Our research in the Semantic Web area looks at the potentials of fusing together advances in a range of disciplines, and applying them in a systemic way to simplify the development of intelligent, knowledge-based web services and to facilitate human access and use of knowledge available on the web. For instance, we are exploring ways in which tnatural language interfaces can be used to facilitate access to data distributed over different repositories. We are also developing infrastructures to support rapid development and deployment of semantic web services, which can be used to create web applications on-the-fly.

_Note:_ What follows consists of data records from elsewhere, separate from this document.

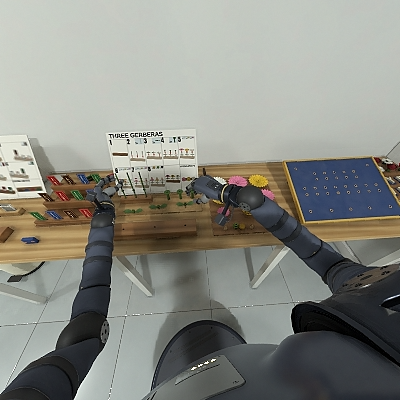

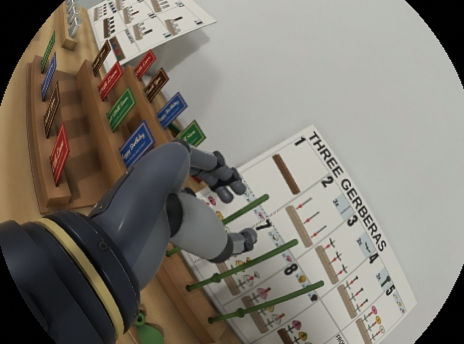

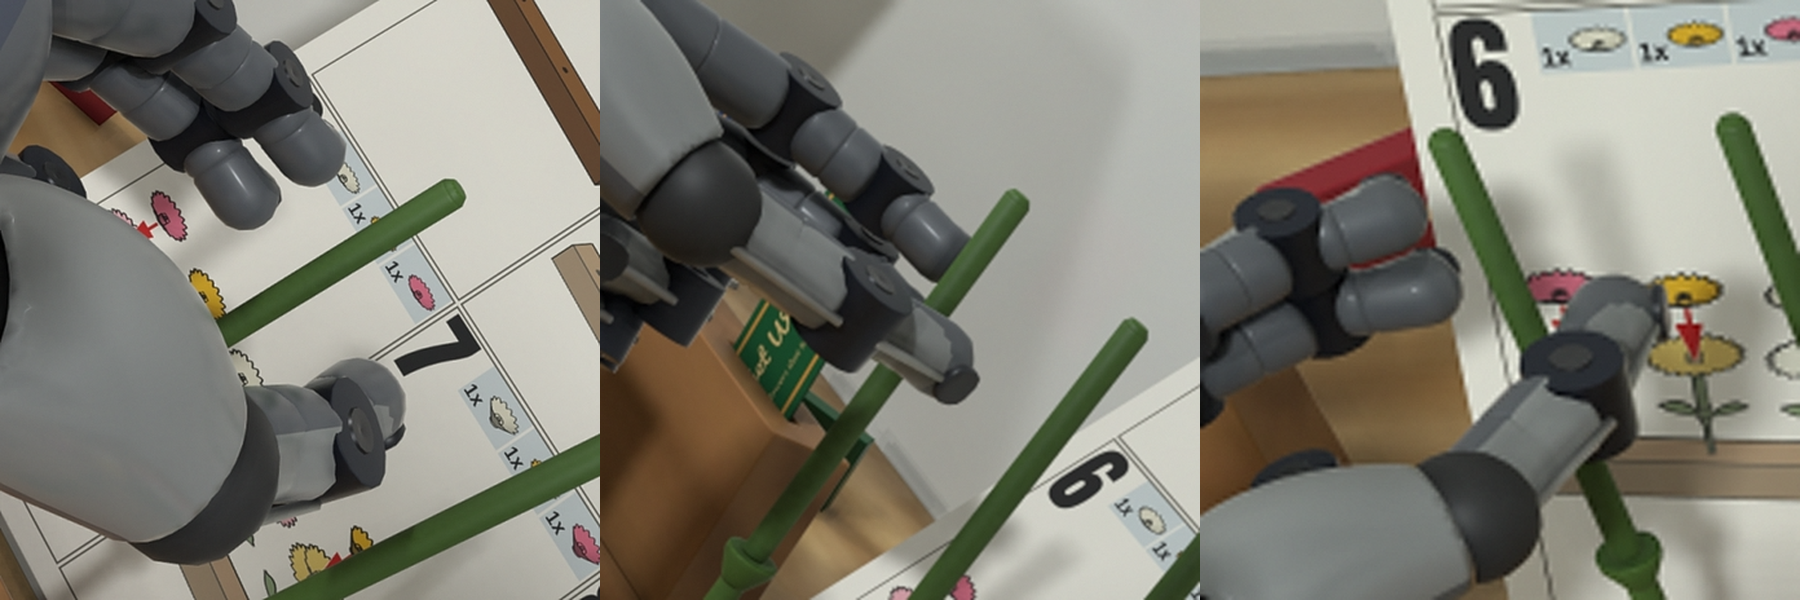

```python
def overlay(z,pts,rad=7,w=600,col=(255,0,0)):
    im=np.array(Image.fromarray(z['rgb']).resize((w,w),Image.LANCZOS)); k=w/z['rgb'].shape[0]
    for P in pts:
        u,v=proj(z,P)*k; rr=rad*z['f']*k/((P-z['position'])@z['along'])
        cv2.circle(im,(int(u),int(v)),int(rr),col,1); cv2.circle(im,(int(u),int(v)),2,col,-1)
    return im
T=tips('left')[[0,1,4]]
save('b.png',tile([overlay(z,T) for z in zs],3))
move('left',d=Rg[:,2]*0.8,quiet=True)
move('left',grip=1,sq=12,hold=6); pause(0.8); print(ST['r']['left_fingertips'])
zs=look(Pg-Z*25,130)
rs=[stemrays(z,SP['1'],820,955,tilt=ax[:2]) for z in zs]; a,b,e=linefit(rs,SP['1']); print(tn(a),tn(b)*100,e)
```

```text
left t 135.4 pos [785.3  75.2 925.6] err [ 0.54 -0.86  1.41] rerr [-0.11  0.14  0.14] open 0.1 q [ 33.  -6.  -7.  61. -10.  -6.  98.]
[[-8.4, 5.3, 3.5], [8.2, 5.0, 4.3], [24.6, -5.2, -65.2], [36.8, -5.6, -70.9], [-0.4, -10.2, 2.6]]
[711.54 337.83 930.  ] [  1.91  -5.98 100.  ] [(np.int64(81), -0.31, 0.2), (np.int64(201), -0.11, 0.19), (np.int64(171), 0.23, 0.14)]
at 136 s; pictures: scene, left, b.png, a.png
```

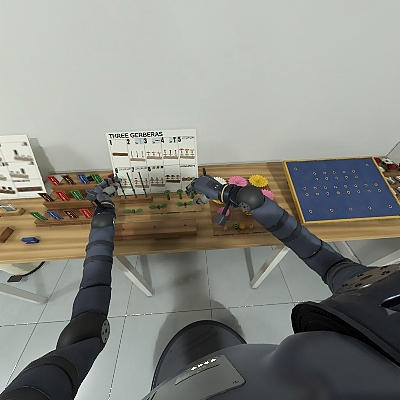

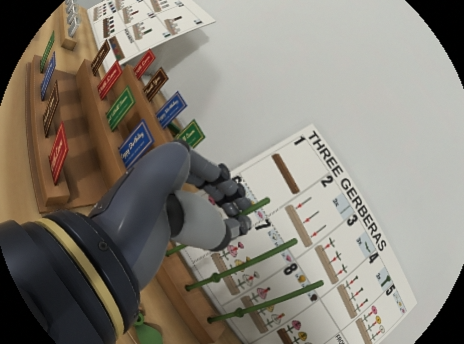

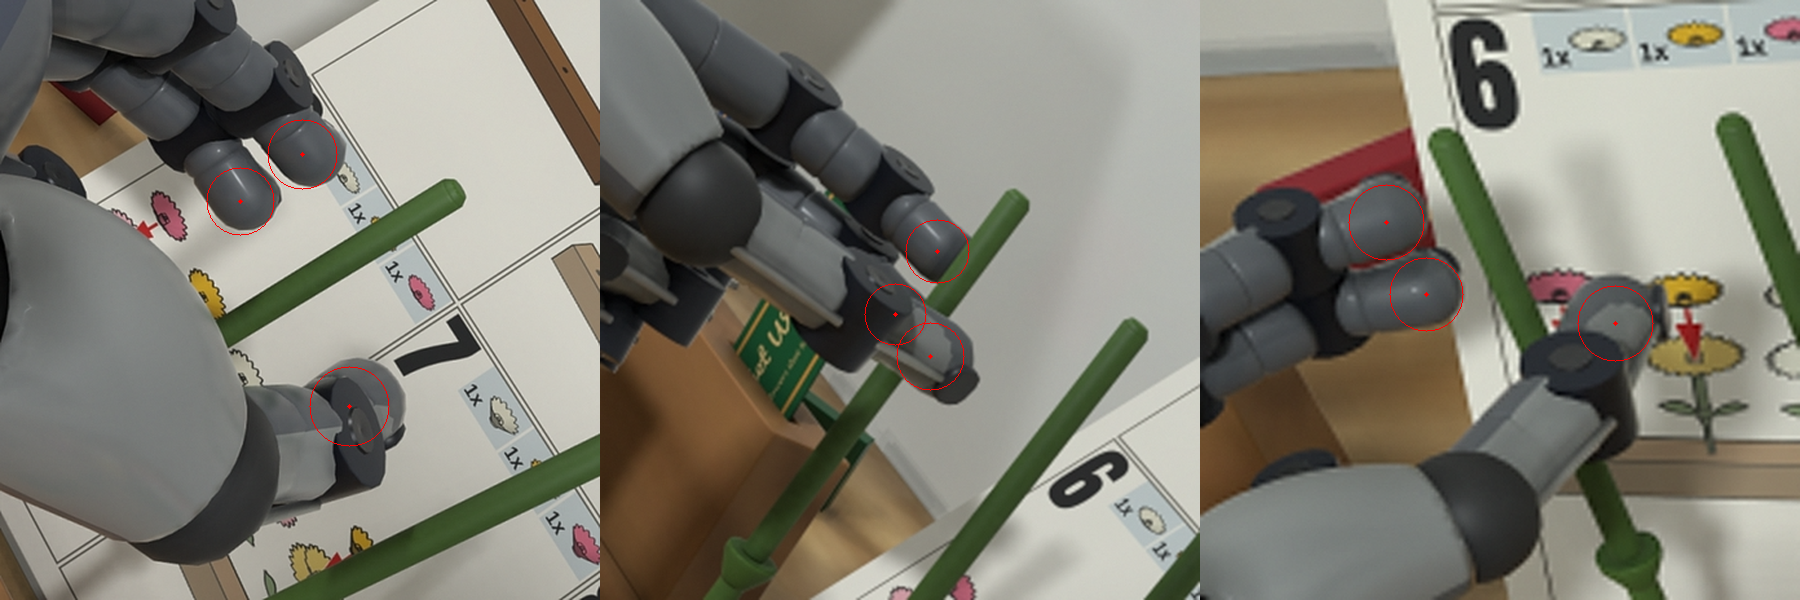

We are also investigating ways in which semantic technology can support learning on the web, through a combination of knowledge representation support, pedagogical theories and intelligent content aggregation mechanisms. Finally, we are also investigating the Semantic Web itself as a domain of analysis and performing large scale empirical studies to uncover data about the concrete epistemologies which can be found on the Semantic Web. This exciting new area of research gives us concrete insights on the different conceptualizations that are present on the Semantic Web by giving us the possibility to discover which are the most common viewpoints, which viewpoints are mutually inconsistent, to what extent different models agree or disagree, etc...

Our aim is to be at the forefront of both theoretical and practical developments on the Semantic Web not only by developing theories and models, but also by building concrete applications, for a variety of domains and user communities, including KMi and the Open University itself.